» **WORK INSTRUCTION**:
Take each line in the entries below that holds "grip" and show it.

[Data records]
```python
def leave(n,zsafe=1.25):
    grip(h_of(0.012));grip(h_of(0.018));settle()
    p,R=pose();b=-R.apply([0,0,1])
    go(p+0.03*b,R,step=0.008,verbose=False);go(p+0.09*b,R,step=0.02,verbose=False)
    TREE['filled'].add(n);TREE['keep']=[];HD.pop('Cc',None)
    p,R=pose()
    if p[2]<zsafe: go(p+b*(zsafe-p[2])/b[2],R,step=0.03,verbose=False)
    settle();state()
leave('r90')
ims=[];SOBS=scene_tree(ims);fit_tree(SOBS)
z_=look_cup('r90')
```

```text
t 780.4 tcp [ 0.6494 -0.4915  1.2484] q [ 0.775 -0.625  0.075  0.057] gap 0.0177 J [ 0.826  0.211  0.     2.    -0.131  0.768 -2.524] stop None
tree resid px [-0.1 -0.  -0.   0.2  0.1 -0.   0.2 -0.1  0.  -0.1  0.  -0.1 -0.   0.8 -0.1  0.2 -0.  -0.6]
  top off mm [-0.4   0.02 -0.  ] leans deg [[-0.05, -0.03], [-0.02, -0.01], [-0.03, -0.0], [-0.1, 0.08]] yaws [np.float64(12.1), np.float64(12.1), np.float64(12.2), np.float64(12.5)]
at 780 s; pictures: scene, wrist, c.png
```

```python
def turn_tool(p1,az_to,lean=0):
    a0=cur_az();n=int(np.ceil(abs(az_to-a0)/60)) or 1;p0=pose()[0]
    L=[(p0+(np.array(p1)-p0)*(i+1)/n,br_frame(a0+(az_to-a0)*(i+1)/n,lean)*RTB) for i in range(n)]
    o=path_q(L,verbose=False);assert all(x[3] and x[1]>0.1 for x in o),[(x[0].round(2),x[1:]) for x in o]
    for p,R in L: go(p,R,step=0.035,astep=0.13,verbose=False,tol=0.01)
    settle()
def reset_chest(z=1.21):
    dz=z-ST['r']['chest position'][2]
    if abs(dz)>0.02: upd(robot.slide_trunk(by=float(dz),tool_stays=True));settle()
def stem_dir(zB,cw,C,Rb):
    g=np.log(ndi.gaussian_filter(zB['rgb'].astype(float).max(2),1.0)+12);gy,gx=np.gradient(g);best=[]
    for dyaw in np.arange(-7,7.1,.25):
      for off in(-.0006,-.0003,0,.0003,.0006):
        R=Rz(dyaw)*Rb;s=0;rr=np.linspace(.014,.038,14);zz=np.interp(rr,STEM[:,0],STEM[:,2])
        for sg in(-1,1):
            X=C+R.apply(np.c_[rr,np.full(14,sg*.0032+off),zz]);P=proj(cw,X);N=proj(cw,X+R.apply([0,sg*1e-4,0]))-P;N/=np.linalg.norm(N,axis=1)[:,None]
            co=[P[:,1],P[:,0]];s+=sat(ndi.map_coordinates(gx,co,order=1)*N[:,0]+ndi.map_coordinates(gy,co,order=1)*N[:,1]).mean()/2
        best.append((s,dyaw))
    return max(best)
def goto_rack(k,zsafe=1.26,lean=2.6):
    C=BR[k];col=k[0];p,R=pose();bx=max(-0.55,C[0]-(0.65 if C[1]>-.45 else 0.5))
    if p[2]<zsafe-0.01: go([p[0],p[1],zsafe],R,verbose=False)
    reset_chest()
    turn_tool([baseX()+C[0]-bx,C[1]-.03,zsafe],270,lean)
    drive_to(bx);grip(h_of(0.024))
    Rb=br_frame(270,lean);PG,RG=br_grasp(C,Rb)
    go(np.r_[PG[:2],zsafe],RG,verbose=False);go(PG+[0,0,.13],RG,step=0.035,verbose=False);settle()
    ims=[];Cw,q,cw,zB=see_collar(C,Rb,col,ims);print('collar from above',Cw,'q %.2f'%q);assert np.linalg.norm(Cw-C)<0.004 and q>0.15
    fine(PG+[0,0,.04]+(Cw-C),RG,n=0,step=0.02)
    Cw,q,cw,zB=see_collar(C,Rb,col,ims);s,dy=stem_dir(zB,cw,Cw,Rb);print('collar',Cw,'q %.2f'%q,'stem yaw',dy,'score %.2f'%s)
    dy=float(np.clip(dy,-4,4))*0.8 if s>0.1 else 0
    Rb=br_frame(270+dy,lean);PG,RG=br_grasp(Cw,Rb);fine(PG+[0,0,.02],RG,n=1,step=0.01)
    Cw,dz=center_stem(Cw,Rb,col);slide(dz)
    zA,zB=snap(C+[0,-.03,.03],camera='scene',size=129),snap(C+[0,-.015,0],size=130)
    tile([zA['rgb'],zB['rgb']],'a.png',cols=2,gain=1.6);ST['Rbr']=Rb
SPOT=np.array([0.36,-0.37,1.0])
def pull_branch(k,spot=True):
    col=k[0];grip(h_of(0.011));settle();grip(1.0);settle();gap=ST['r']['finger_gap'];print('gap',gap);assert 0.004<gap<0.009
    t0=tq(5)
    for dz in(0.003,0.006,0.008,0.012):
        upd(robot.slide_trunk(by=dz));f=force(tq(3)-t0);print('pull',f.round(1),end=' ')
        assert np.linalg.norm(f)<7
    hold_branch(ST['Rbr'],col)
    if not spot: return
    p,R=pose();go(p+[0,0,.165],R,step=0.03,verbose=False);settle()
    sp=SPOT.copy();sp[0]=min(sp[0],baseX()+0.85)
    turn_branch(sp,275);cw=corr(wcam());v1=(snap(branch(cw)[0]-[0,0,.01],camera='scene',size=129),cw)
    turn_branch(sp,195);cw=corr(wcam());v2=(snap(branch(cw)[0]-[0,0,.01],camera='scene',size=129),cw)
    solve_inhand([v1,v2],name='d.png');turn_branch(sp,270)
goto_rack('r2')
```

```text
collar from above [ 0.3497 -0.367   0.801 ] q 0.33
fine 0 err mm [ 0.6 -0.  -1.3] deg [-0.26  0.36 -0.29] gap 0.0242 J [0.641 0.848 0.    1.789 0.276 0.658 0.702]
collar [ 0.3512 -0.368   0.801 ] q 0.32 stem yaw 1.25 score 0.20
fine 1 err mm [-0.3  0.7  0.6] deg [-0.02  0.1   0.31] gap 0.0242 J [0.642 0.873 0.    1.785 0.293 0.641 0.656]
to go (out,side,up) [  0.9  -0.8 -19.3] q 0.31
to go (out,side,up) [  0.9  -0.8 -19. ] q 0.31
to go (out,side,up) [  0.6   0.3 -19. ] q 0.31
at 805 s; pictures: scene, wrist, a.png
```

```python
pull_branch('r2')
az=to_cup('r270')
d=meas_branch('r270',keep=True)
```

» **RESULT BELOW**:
    grip(h_of(0.012));grip(h_of(0.018));settle()
    drive_to(bx);grip(h_of(0.024))
    col=k[0];grip(h_of(0.011));settle();grip(1.0);settle();gap=ST['r']['finger_gap'];print('gap',gap);assert 0.004<gap<0.009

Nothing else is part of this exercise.